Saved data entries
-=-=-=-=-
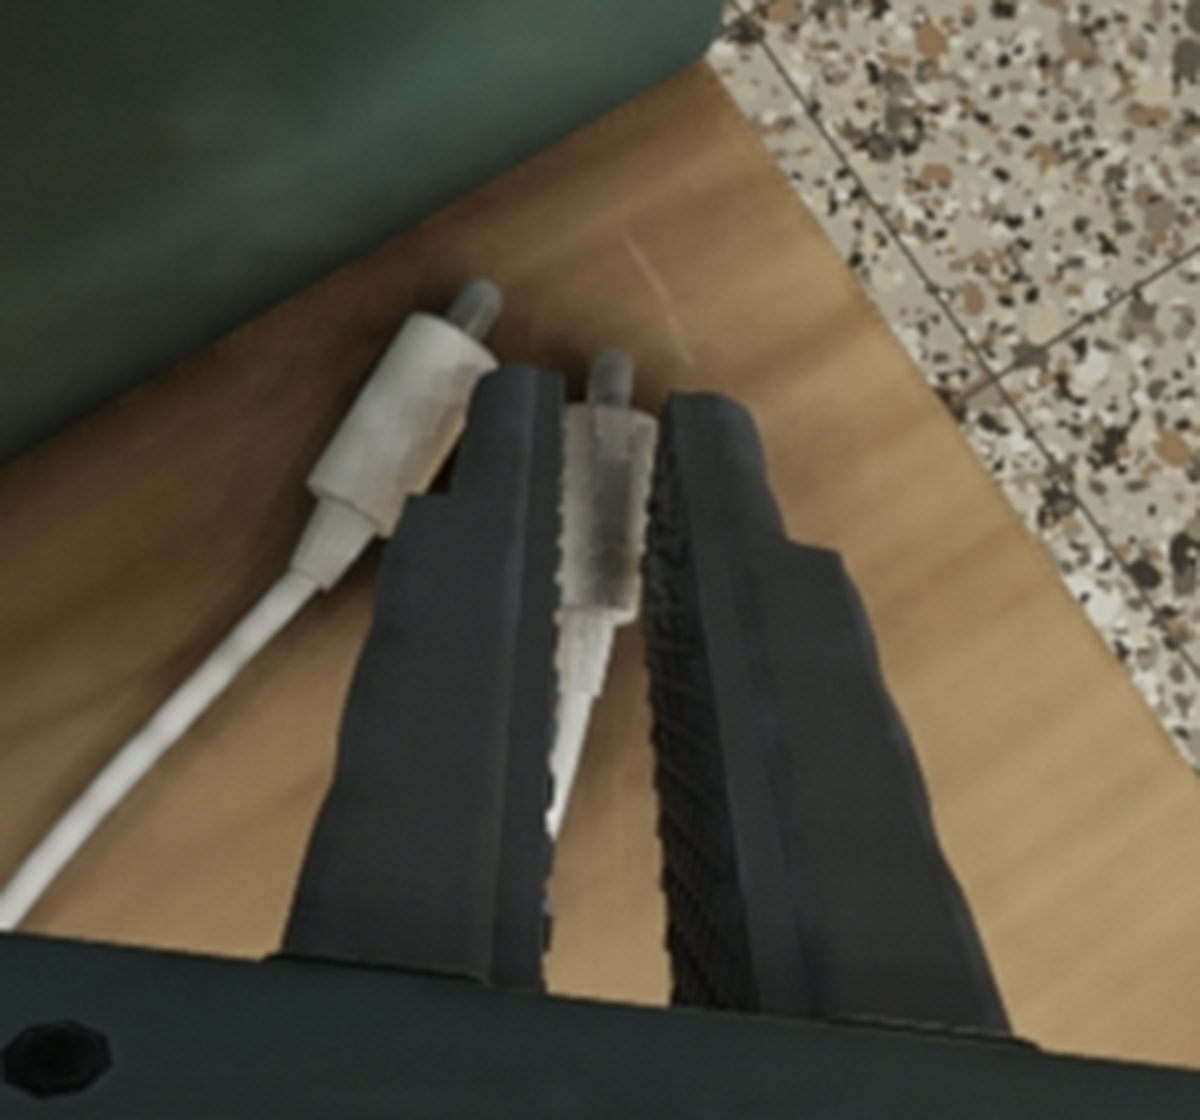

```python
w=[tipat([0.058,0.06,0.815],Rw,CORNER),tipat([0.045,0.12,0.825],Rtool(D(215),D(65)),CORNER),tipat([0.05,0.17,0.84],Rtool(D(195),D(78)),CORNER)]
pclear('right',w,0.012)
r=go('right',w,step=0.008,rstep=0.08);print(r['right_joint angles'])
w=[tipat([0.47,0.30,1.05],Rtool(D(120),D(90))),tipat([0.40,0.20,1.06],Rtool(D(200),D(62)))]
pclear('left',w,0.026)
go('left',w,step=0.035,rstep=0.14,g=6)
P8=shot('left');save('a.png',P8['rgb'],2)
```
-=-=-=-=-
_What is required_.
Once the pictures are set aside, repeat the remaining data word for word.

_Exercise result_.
```python
w=[tipat([0.058,0.06,0.815],Rw,CORNER),tipat([0.045,0.12,0.825],Rtool(D(215),D(65)),CORNER),tipat([0.05,0.17,0.84],Rtool(D(195),D(78)),CORNER)]
pclear('right',w,0.012)
r=go('right',w,step=0.008,rstep=0.08);print(r['right_joint angles'])
w=[tipat([0.47,0.30,1.05],Rtool(D(120),D(90))),tipat([0.40,0.20,1.06],Rtool(D(200),D(62)))]
pclear('left',w,0.026)
go('left',w,step=0.035,rstep=0.14,g=6)
P8=shot('left');save('a.png',P8['rgb'],2)
```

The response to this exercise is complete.